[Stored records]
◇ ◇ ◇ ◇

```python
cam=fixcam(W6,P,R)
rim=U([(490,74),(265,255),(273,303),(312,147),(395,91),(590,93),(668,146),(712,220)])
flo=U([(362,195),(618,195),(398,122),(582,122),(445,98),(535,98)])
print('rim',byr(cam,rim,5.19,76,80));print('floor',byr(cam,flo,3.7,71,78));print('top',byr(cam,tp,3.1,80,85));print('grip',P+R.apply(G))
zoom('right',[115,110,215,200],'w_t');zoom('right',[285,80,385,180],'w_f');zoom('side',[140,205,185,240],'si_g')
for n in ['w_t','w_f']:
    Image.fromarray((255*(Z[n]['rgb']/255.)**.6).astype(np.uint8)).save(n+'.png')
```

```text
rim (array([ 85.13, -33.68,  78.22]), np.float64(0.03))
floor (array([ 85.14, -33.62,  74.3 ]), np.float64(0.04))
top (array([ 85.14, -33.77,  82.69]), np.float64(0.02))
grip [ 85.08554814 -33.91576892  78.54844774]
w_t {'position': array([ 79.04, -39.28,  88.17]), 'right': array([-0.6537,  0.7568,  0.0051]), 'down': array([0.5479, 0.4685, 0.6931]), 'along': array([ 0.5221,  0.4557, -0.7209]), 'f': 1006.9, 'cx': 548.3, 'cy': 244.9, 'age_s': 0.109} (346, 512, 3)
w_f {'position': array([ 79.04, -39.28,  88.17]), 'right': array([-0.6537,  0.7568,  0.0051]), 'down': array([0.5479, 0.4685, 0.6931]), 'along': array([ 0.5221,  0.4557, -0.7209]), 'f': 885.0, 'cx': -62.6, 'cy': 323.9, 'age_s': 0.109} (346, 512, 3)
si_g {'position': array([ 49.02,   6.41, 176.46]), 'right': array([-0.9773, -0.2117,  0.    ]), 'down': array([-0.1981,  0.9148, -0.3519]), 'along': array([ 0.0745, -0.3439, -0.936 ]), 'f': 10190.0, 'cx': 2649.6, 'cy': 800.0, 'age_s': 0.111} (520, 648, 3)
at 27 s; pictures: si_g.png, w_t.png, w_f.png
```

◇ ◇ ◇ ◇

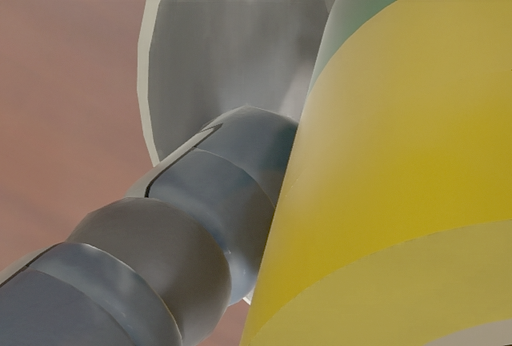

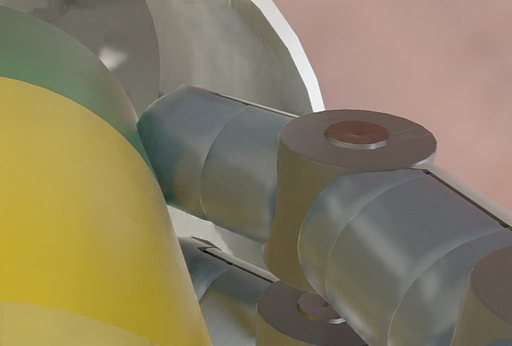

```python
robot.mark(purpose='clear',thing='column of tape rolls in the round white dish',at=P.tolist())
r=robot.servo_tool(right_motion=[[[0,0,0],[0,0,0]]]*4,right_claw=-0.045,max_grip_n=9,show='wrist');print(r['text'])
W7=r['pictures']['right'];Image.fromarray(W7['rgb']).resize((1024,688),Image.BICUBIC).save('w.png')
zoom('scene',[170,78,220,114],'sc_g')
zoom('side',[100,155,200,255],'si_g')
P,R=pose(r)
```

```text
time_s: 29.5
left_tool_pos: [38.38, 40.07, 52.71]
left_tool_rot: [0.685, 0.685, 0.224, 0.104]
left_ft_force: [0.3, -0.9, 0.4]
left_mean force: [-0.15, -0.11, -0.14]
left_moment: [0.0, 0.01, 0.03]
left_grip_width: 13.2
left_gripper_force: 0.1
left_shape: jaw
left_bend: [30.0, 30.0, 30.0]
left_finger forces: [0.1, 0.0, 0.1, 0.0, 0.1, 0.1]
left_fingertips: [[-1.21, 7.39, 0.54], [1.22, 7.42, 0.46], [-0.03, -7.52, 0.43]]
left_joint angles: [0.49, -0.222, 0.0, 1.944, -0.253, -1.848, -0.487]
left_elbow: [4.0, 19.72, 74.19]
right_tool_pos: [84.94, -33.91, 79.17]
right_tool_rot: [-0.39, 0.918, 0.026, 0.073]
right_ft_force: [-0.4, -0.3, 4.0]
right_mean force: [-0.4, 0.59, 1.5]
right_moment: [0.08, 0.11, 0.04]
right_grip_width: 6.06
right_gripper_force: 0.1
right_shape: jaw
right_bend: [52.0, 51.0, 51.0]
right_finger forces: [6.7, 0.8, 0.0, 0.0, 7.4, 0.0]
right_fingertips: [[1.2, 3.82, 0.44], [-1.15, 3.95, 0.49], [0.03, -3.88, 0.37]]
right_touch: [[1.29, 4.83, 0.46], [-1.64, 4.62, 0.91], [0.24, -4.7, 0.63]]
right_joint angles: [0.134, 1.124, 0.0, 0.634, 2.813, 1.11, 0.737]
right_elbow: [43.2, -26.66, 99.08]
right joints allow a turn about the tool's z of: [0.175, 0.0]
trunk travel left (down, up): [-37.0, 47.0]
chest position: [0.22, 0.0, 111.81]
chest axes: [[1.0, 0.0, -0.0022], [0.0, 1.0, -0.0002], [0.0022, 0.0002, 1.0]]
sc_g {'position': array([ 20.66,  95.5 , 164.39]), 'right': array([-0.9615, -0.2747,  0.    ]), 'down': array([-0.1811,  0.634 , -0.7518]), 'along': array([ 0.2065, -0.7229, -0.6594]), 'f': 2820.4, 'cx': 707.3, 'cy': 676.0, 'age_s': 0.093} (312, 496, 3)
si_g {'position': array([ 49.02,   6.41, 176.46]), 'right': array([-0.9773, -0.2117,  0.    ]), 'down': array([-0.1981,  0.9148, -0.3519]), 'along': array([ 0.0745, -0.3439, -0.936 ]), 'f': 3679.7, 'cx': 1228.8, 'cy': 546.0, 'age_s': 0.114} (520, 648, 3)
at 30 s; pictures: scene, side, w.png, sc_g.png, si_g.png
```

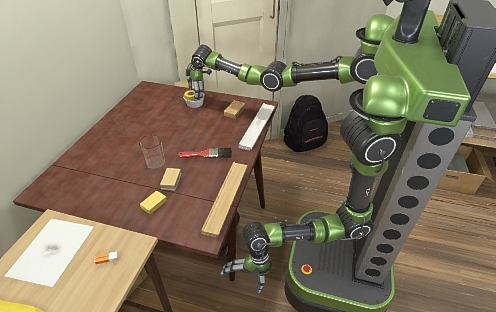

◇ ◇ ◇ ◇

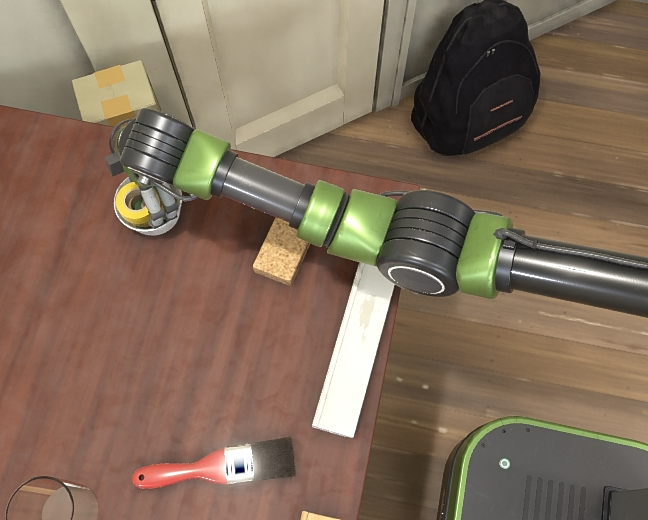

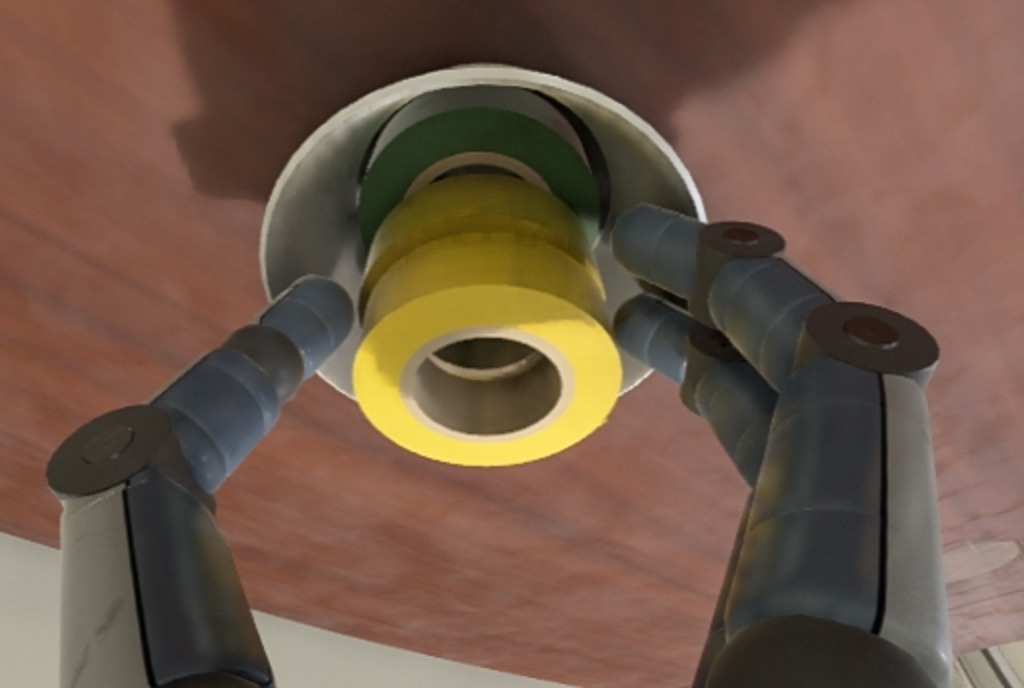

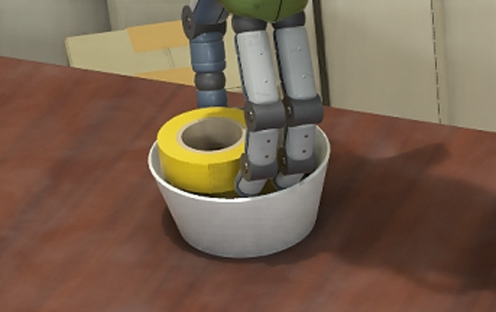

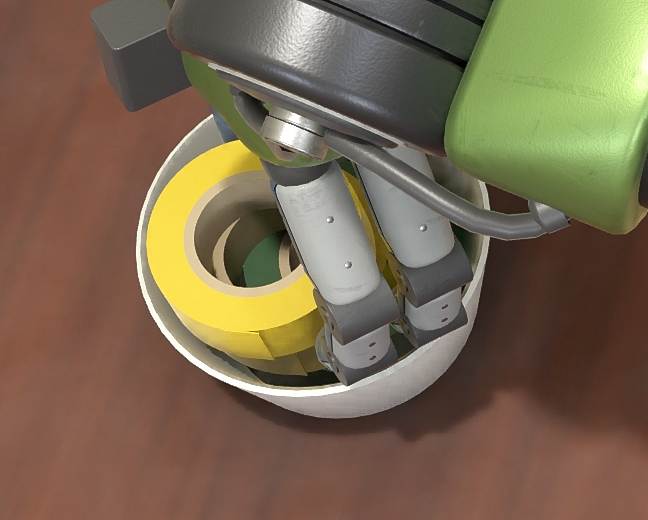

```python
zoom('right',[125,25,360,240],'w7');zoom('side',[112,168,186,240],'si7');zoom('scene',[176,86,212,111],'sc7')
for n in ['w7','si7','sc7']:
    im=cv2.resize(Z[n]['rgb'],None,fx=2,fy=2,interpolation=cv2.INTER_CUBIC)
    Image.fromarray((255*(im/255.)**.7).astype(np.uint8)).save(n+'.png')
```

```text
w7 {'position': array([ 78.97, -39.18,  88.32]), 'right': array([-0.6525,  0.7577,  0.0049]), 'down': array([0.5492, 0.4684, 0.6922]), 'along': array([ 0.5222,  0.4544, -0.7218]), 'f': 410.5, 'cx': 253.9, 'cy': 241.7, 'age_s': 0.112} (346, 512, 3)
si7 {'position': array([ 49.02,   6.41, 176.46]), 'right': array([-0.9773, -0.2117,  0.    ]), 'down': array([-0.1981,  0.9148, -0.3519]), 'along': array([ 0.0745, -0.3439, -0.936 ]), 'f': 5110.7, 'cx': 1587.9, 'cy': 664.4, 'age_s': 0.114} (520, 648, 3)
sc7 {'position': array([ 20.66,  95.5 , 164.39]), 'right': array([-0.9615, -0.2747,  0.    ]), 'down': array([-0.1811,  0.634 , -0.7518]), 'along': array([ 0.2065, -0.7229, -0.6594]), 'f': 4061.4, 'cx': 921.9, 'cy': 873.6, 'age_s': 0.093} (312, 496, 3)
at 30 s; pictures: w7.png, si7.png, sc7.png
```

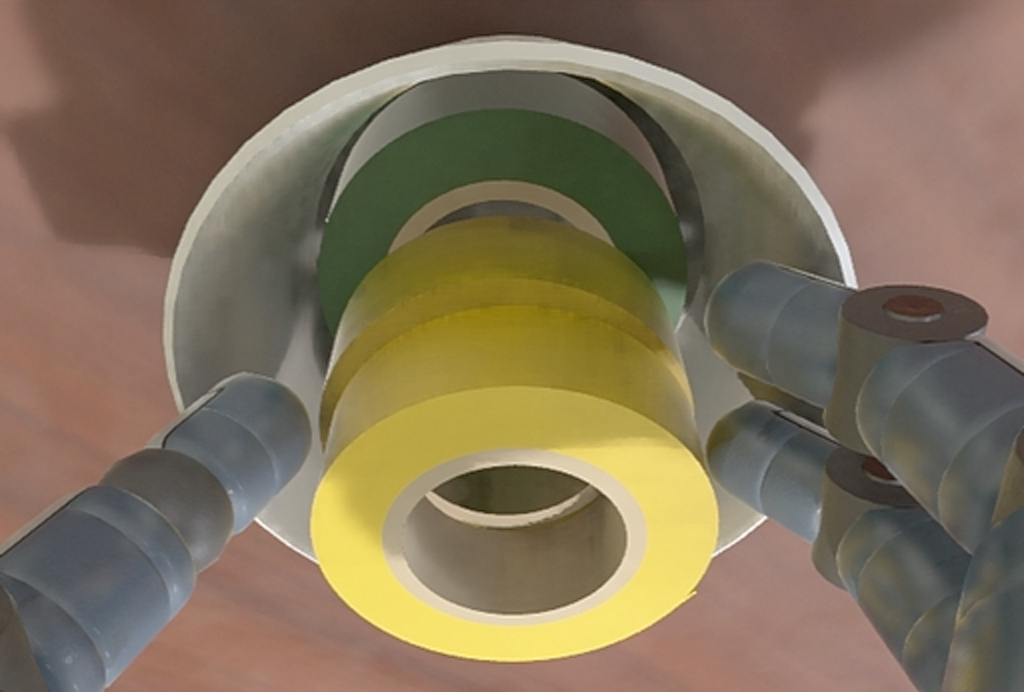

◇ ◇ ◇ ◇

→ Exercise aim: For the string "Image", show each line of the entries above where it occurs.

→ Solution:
    Image.fromarray((255*(Z[n]['rgb']/255.)**.6).astype(np.uint8)).save(n+'.png')
W7=r['pictures']['right'];Image.fromarray(W7['rgb']).resize((1024,688),Image.BICUBIC).save('w.png')
    Image.fromarray((255*(im/255.)**.7).astype(np.uint8)).save(n+'.png')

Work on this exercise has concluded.